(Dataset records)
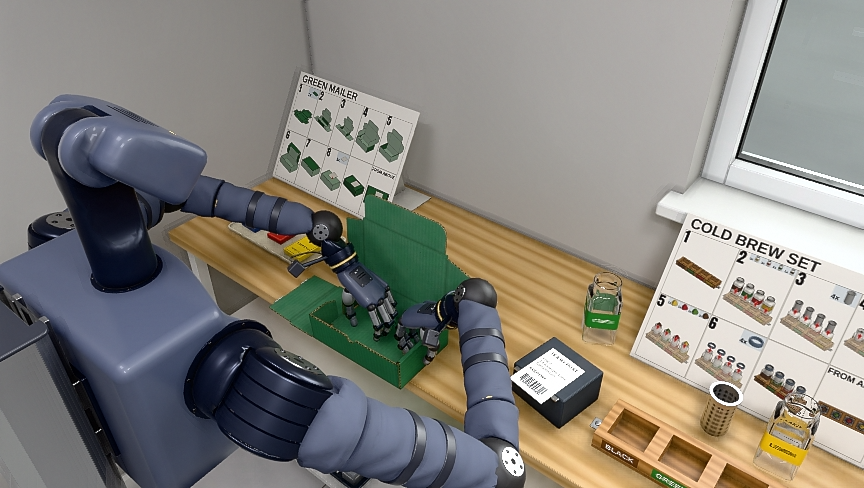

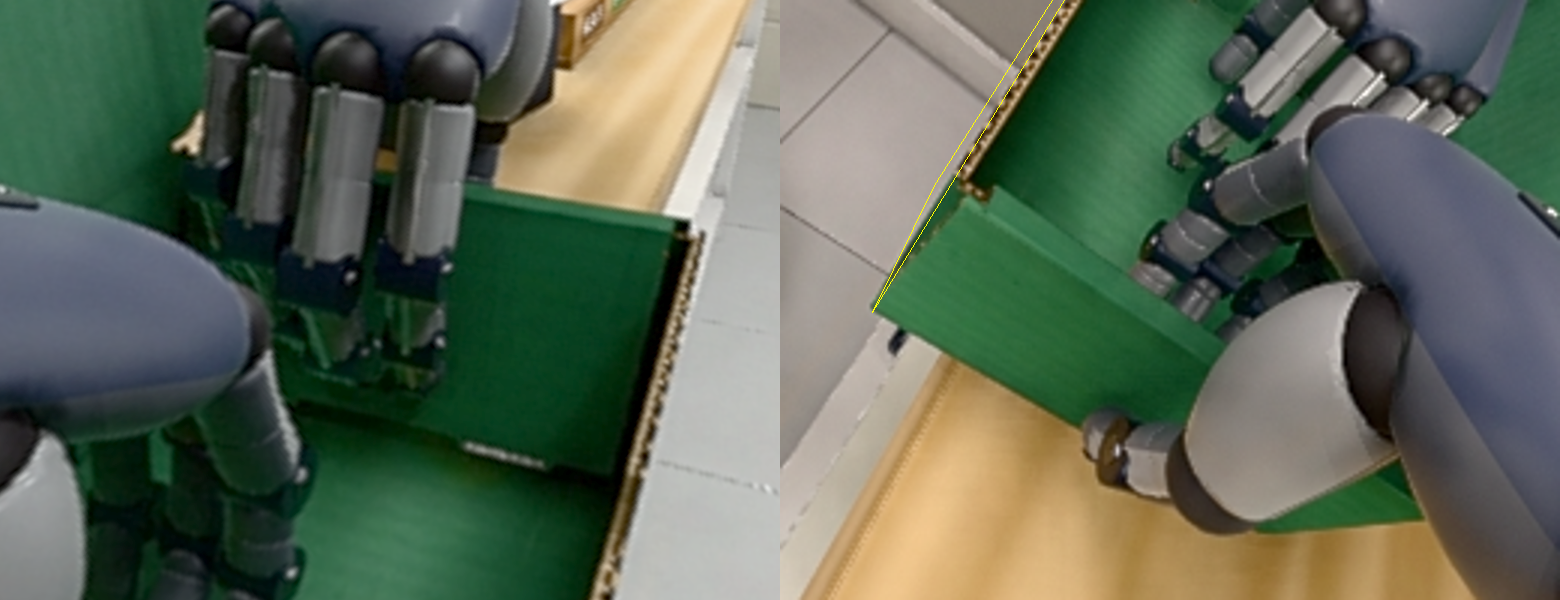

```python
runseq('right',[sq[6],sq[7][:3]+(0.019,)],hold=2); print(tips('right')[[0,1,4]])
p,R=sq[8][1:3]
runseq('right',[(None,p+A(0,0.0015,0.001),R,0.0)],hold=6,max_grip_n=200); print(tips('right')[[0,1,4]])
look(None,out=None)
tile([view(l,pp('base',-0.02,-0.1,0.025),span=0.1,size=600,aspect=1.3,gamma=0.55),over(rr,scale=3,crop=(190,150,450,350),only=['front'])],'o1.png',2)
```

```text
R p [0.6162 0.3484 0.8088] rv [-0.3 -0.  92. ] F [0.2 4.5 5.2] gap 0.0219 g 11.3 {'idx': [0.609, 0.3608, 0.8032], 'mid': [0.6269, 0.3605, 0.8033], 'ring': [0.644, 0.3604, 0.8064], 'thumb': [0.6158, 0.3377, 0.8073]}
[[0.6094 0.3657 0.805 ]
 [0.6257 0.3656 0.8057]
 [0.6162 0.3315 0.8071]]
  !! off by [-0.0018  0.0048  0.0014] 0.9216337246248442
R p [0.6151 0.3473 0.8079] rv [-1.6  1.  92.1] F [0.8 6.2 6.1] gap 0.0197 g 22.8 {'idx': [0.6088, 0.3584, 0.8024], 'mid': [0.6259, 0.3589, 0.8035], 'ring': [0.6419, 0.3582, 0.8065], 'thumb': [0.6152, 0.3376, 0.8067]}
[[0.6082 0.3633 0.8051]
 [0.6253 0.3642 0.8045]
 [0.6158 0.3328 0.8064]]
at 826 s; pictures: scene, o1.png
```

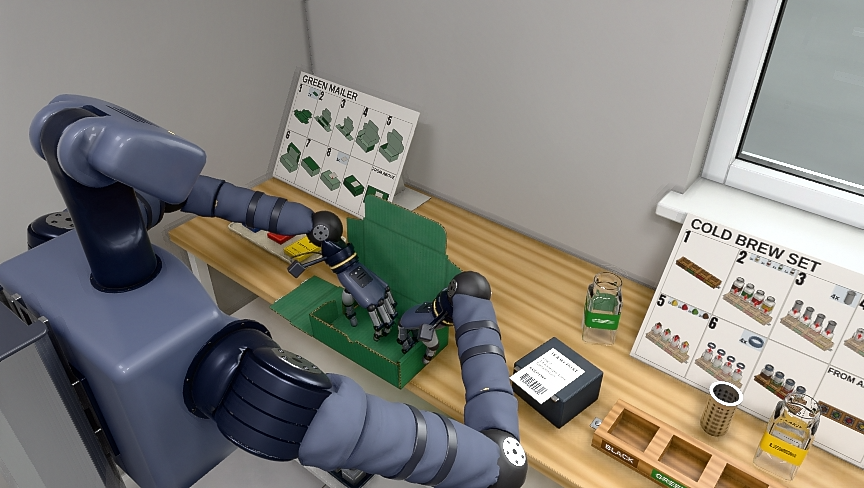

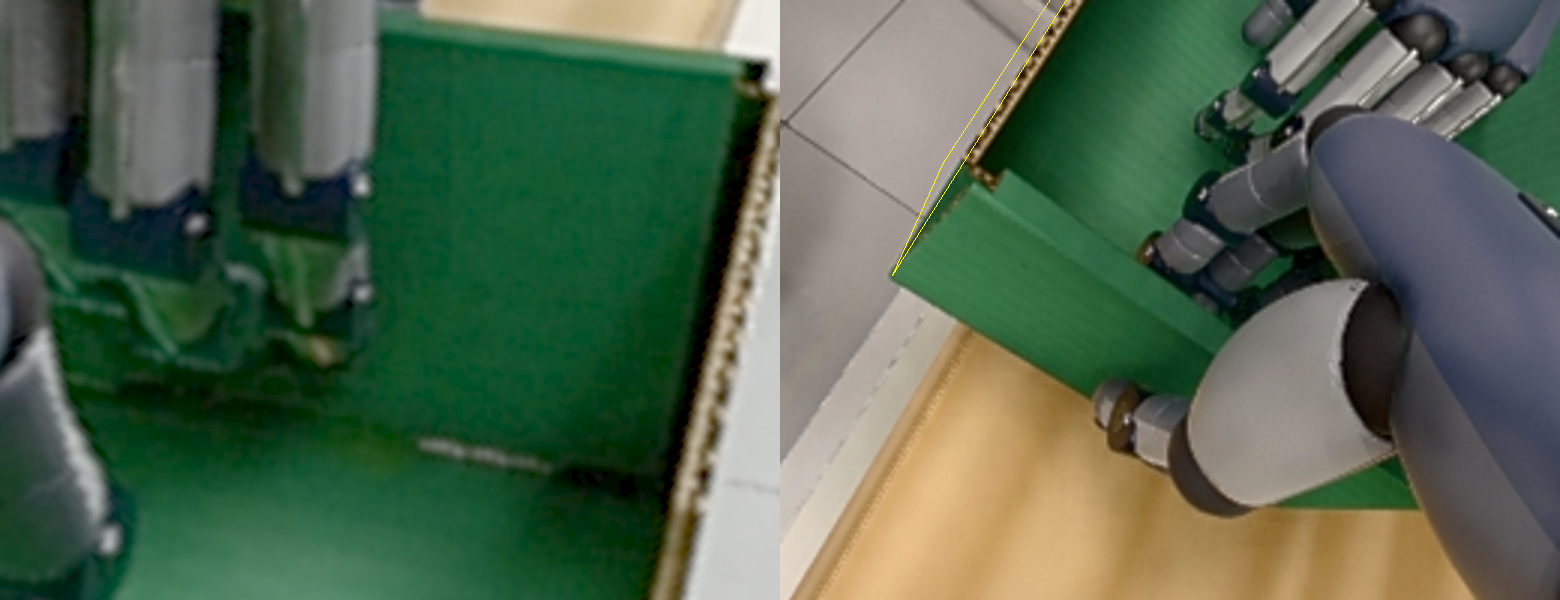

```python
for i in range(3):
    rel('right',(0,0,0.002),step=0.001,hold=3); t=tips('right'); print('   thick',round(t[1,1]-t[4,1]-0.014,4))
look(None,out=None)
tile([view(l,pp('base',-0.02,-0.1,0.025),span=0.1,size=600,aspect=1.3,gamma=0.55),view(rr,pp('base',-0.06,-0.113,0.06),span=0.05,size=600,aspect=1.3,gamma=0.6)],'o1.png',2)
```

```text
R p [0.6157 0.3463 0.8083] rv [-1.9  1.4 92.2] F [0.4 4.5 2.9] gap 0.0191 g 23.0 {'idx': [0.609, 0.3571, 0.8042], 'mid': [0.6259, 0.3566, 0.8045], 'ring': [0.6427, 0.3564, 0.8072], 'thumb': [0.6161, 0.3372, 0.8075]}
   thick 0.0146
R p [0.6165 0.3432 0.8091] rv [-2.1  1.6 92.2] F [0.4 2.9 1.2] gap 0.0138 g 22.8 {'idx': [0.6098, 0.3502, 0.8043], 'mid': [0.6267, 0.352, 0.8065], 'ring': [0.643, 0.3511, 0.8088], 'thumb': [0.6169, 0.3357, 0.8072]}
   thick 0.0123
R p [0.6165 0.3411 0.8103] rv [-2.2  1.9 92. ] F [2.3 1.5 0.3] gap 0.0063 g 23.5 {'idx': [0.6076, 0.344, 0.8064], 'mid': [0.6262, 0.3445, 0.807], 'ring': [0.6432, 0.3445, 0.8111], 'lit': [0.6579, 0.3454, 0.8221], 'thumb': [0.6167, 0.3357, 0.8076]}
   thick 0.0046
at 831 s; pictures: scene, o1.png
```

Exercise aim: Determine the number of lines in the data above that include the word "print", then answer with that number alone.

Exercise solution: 3